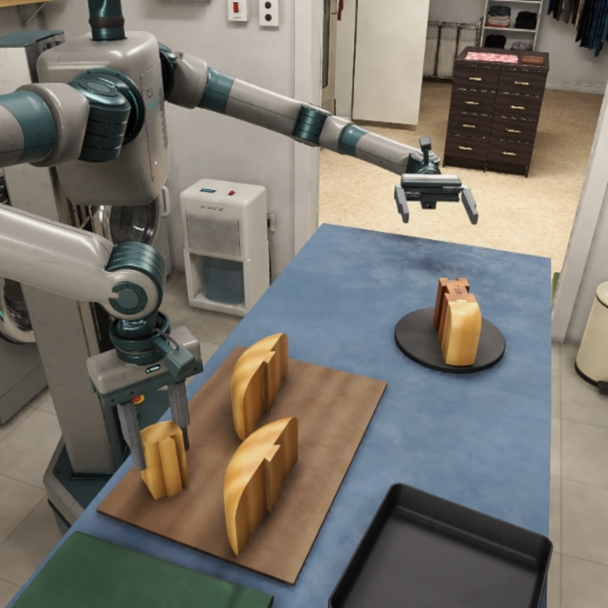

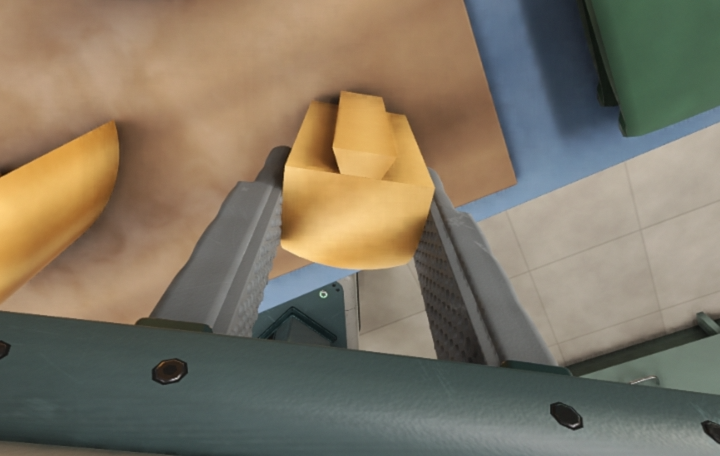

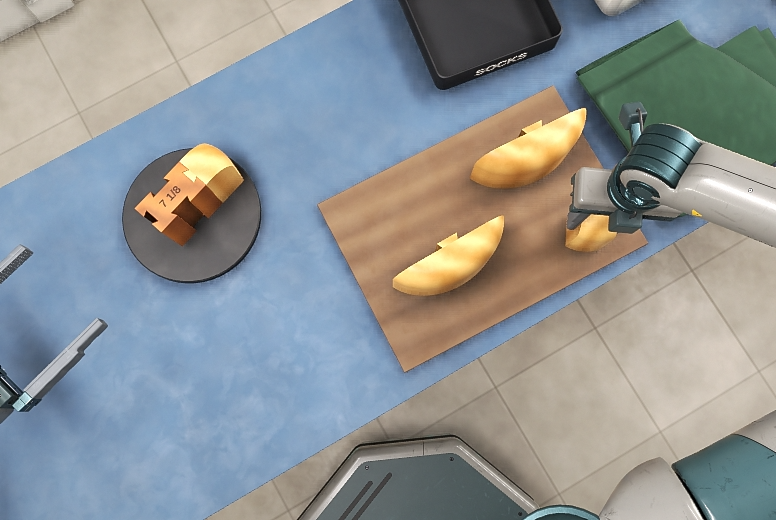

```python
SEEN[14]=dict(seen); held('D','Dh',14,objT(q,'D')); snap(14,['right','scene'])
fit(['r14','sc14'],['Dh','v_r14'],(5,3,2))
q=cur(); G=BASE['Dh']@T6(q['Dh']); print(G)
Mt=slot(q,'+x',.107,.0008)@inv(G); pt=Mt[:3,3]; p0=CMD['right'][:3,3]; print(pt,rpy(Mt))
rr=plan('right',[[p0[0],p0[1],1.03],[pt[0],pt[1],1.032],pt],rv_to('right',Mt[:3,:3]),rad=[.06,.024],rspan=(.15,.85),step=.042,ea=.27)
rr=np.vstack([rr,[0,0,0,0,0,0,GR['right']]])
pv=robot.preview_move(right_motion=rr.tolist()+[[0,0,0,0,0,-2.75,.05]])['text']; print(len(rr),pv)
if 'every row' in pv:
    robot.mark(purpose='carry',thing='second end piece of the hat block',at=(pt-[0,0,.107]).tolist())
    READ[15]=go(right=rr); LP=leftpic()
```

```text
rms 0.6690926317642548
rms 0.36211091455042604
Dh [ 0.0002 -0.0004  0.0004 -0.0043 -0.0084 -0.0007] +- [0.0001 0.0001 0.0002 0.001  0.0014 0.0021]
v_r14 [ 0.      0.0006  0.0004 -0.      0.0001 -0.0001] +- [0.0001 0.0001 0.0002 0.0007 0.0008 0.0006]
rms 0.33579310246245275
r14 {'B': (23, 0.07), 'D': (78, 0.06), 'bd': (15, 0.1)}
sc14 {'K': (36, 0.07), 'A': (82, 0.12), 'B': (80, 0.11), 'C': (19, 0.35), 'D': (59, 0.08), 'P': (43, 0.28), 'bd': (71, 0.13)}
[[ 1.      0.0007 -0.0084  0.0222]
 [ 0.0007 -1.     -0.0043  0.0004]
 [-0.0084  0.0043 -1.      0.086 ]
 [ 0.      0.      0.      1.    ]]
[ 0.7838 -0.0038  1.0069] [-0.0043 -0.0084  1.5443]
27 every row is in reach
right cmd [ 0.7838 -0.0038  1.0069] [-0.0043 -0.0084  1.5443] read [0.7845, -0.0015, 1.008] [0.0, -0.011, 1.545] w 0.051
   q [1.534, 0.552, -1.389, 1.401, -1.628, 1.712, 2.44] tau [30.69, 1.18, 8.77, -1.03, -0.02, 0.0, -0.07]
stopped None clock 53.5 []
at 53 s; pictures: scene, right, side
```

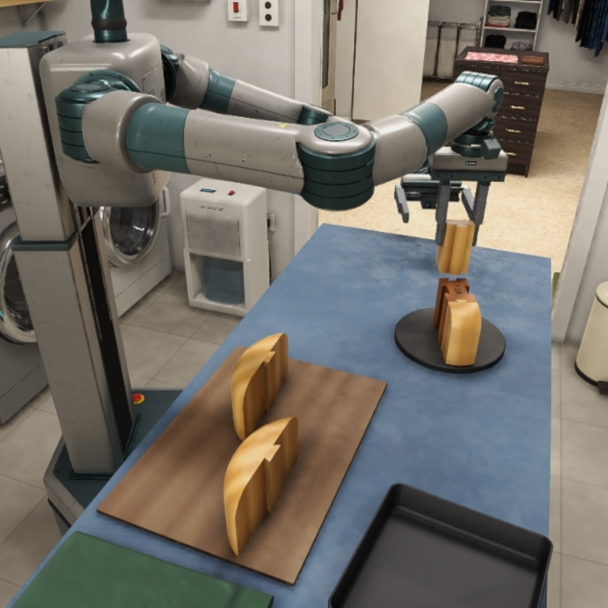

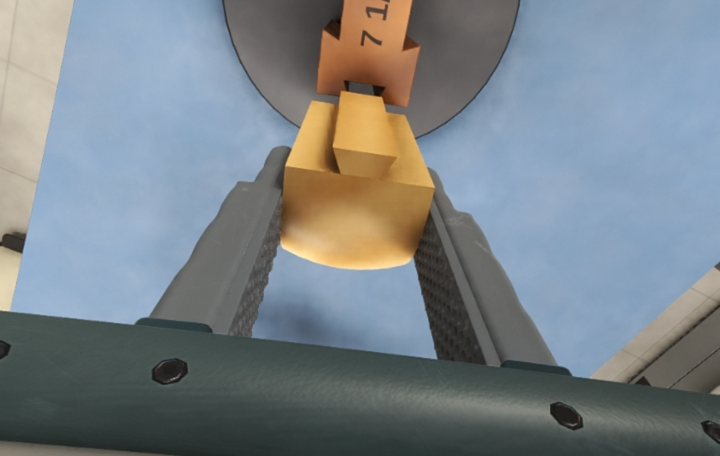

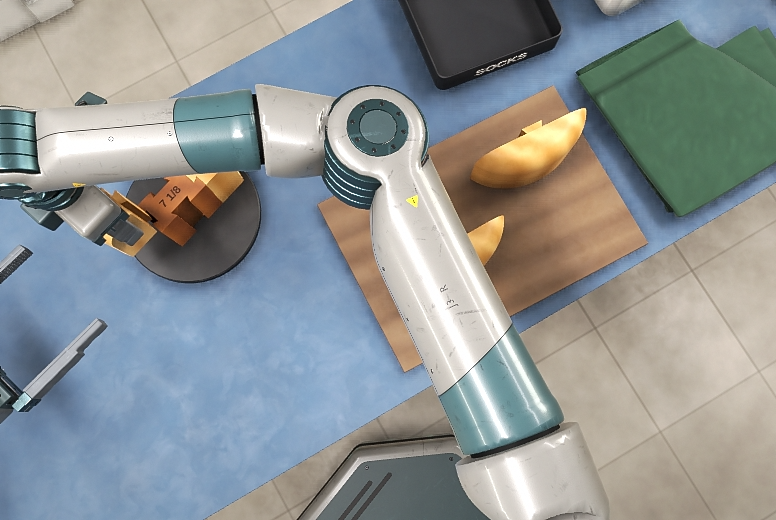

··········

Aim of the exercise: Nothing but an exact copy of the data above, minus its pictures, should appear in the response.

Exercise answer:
```python
SEEN[14]=dict(seen); held('D','Dh',14,objT(q,'D')); snap(14,['right','scene'])
fit(['r14','sc14'],['Dh','v_r14'],(5,3,2))
q=cur(); G=BASE['Dh']@T6(q['Dh']); print(G)
Mt=slot(q,'+x',.107,.0008)@inv(G); pt=Mt[:3,3]; p0=CMD['right'][:3,3]; print(pt,rpy(Mt))
rr=plan('right',[[p0[0],p0[1],1.03],[pt[0],pt[1],1.032],pt],rv_to('right',Mt[:3,:3]),rad=[.06,.024],rspan=(.15,.85),step=.042,ea=.27)
rr=np.vstack([rr,[0,0,0,0,0,0,GR['right']]])
pv=robot.preview_move(right_motion=rr.tolist()+[[0,0,0,0,0,-2.75,.05]])['text']; print(len(rr),pv)
if 'every row' in pv:
    robot.mark(purpose='carry',thing='second end piece of the hat block',at=(pt-[0,0,.107]).tolist())
    READ[15]=go(right=rr); LP=leftpic()
```

```text
rms 0.6690926317642548
rms 0.36211091455042604
Dh [ 0.0002 -0.0004  0.0004 -0.0043 -0.0084 -0.0007] +- [0.0001 0.0001 0.0002 0.001  0.0014 0.0021]
v_r14 [ 0.      0.0006  0.0004 -0.      0.0001 -0.0001] +- [0.0001 0.0001 0.0002 0.0007 0.0008 0.0006]
rms 0.33579310246245275
r14 {'B': (23, 0.07), 'D': (78, 0.06), 'bd': (15, 0.1)}
sc14 {'K': (36, 0.07), 'A': (82, 0.12), 'B': (80, 0.11), 'C': (19, 0.35), 'D': (59, 0.08), 'P': (43, 0.28), 'bd': (71, 0.13)}
[[ 1.      0.0007 -0.0084  0.0222]
 [ 0.0007 -1.     -0.0043  0.0004]
 [-0.0084  0.0043 -1.      0.086 ]
 [ 0.      0.      0.      1.    ]]
[ 0.7838 -0.0038  1.0069] [-0.0043 -0.0084  1.5443]
27 every row is in reach
right cmd [ 0.7838 -0.0038  1.0069] [-0.0043 -0.0084  1.5443] read [0.7845, -0.0015, 1.008] [0.0, -0.011, 1.545] w 0.051
   q [1.534, 0.552, -1.389, 1.401, -1.628, 1.712, 2.44] tau [30.69, 1.18, 8.77, -1.03, -0.02, 0.0, -0.07]
stopped None clock 53.5 []
at 53 s; pictures: scene, right, side
```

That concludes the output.